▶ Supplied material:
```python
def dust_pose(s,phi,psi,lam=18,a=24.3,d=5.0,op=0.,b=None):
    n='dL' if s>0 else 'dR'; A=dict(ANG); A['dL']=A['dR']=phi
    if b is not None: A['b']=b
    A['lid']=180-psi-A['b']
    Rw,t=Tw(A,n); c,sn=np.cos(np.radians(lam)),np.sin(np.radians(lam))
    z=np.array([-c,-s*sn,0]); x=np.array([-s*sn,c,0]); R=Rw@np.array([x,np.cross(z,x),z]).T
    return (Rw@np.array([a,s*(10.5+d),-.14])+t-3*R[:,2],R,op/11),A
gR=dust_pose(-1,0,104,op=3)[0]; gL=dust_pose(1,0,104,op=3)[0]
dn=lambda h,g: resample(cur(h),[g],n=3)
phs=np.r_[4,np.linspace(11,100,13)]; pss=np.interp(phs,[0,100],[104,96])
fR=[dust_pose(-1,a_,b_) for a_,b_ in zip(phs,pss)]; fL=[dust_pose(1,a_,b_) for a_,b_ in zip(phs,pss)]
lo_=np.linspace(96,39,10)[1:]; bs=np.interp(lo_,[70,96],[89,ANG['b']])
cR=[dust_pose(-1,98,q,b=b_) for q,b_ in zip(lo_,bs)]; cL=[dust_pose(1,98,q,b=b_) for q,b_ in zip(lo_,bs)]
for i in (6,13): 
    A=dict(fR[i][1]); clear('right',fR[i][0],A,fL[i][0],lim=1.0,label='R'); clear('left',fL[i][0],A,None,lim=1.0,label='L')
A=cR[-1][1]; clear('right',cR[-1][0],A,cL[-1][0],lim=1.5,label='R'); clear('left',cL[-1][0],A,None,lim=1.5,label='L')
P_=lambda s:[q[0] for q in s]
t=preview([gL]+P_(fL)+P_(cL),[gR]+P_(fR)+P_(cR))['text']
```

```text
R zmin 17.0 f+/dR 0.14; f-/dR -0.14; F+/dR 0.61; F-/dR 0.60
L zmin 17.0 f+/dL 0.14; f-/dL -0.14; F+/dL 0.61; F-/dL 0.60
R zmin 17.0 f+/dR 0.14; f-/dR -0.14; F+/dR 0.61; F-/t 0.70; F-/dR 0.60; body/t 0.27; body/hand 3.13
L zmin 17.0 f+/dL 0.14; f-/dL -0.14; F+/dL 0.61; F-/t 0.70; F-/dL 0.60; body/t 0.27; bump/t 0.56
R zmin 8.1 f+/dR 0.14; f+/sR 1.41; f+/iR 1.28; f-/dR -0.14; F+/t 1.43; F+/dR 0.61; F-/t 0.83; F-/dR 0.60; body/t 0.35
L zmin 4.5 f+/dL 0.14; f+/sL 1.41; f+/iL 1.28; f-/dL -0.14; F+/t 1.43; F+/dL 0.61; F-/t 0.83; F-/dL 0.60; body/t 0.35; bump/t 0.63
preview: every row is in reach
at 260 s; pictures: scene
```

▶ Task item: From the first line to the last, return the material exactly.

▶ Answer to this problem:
```python
def dust_pose(s,phi,psi,lam=18,a=24.3,d=5.0,op=0.,b=None):
    n='dL' if s>0 else 'dR'; A=dict(ANG); A['dL']=A['dR']=phi
    if b is not None: A['b']=b
    A['lid']=180-psi-A['b']
    Rw,t=Tw(A,n); c,sn=np.cos(np.radians(lam)),np.sin(np.radians(lam))
    z=np.array([-c,-s*sn,0]); x=np.array([-s*sn,c,0]); R=Rw@np.array([x,np.cross(z,x),z]).T
    return (Rw@np.array([a,s*(10.5+d),-.14])+t-3*R[:,2],R,op/11),A
gR=dust_pose(-1,0,104,op=3)[0]; gL=dust_pose(1,0,104,op=3)[0]
dn=lambda h,g: resample(cur(h),[g],n=3)
phs=np.r_[4,np.linspace(11,100,13)]; pss=np.interp(phs,[0,100],[104,96])
fR=[dust_pose(-1,a_,b_) for a_,b_ in zip(phs,pss)]; fL=[dust_pose(1,a_,b_) for a_,b_ in zip(phs,pss)]
lo_=np.linspace(96,39,10)[1:]; bs=np.interp(lo_,[70,96],[89,ANG['b']])
cR=[dust_pose(-1,98,q,b=b_) for q,b_ in zip(lo_,bs)]; cL=[dust_pose(1,98,q,b=b_) for q,b_ in zip(lo_,bs)]
for i in (6,13): 
    A=dict(fR[i][1]); clear('right',fR[i][0],A,fL[i][0],lim=1.0,label='R'); clear('left',fL[i][0],A,None,lim=1.0,label='L')
A=cR[-1][1]; clear('right',cR[-1][0],A,cL[-1][0],lim=1.5,label='R'); clear('left',cL[-1][0],A,None,lim=1.5,label='L')
P_=lambda s:[q[0] for q in s]
t=preview([gL]+P_(fL)+P_(cL),[gR]+P_(fR)+P_(cR))['text']
```

```text
R zmin 17.0 f+/dR 0.14; f-/dR -0.14; F+/dR 0.61; F-/dR 0.60
L zmin 17.0 f+/dL 0.14; f-/dL -0.14; F+/dL 0.61; F-/dL 0.60
R zmin 17.0 f+/dR 0.14; f-/dR -0.14; F+/dR 0.61; F-/t 0.70; F-/dR 0.60; body/t 0.27; body/hand 3.13
L zmin 17.0 f+/dL 0.14; f-/dL -0.14; F+/dL 0.61; F-/t 0.70; F-/dL 0.60; body/t 0.27; bump/t 0.56
R zmin 8.1 f+/dR 0.14; f+/sR 1.41; f+/iR 1.28; f-/dR -0.14; F+/t 1.43; F+/dR 0.61; F-/t 0.83; F-/dR 0.60; body/t 0.35
L zmin 4.5 f+/dL 0.14; f+/sL 1.41; f+/iL 1.28; f-/dL -0.14; F+/t 1.43; F+/dL 0.61; F-/t 0.83; F-/dL 0.60; body/t 0.35; bump/t 0.63
preview: every row is in reach
at 260 s; pictures: scene
```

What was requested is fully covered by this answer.